NewsLetter N° 2/Settembre 2006 A cura dell'Associazione "I Popolari"
LIEVITO
Nessuno resti indietro nel cammino Chianciano, Orvieto, Roma e ancora Orvieto. Il dibattito sul nuovo partito, il partito democratico, sta entrando in una fase importante. Nella discussione – rigorosa e prospettica – sta prendendo forma il “come” dovrà essere il nuovo partito ed anche, in una certa misura, il “quando” . Appare evidente, però, che tra le diverse sensibilità politiche dei “soci fondatori”, partiti ma non solo, restano distanze e differenze significative sia per quanto riguarda i punti di partenza che per l'approdo. Ma le distanze e le differenze, oggi più di ieri, sono sul tavolo e ben scoperte. Anche per questo i convegni e i seminari di queste settimane ci consegnano l’onere e l'onore di lavorare sui contenuti con maggior impegno e ci indicano le strade da non percorre affinché nessuno resti indietro nel cammino.
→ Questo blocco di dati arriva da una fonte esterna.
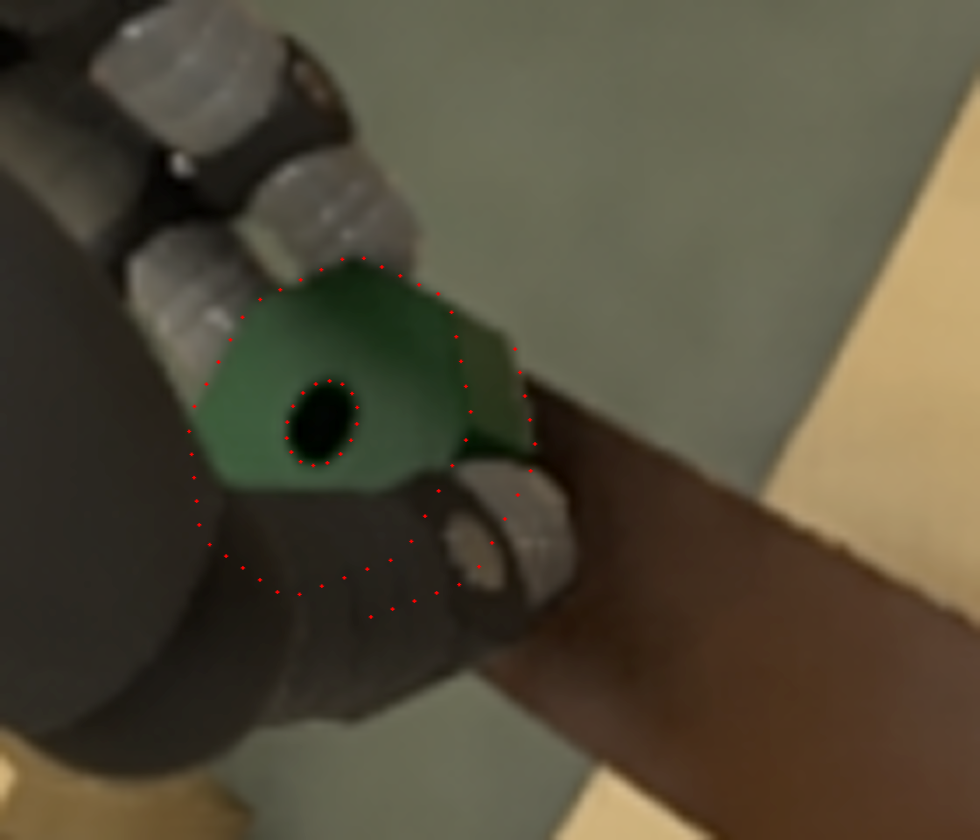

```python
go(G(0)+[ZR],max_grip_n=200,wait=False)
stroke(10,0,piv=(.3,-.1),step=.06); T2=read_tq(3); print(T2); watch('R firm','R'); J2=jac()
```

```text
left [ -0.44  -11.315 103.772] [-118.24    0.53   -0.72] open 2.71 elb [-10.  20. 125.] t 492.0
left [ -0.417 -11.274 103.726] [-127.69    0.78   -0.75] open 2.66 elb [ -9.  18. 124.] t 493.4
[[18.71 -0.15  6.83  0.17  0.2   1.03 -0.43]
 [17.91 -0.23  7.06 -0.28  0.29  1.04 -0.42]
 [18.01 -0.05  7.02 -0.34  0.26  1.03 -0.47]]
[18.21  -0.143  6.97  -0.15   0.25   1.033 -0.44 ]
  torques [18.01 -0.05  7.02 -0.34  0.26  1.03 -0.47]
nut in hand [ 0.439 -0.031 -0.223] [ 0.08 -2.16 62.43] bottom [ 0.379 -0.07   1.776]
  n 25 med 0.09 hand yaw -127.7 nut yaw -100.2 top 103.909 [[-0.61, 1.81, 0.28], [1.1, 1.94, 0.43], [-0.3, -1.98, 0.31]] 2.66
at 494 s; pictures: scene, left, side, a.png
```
Occorrerà quindi tempo, prudenza, rispetto delle diverse culture di appartenza e soprattutto nessuna ansia organizzativista affinché il Partito democratico diventi adulto.
-------------------------------------------------------- Info Sul sito www.ipopolari.com al link "Speciale Chianciano" sono già disponibili gli interventi di apertura del convegno del 29-30 settembre e 1 ottobre di Pierluigi Castagnetti e Pietro Scoppola. La prossima settima saranno messi in linea file audio degli interventi e successivamente le trascrizioni. ----------------------------------------------------------
IL PUNTO
Verso il nuovo partito /1 di Dario Franceschini Uno dei timori più forti nei confronti della prospettiva del partito democratico sembra essere quello della perdita di identità politica e culturale dei cattolici democratici. Io ritengo invece che la costituzione del nuovo soggetto unitario rappresenti una opportunità. L’occasione per dare nuova linfa ad una storia, per far sì che non venga vissuta in maniera museale e meramente commemorativa. l’identità cattolico-democratica, quella che gli elettori devono immediatamente riconoscere, oggi si fonda, più che su incrollabili assunti ideologici, sui programmi e sulle cose che si fanno, sulle decisioni concrete che incidono nella vita delle persone. L’elaborazione chiara di nostre proposte è il modo migliore di ... [segue]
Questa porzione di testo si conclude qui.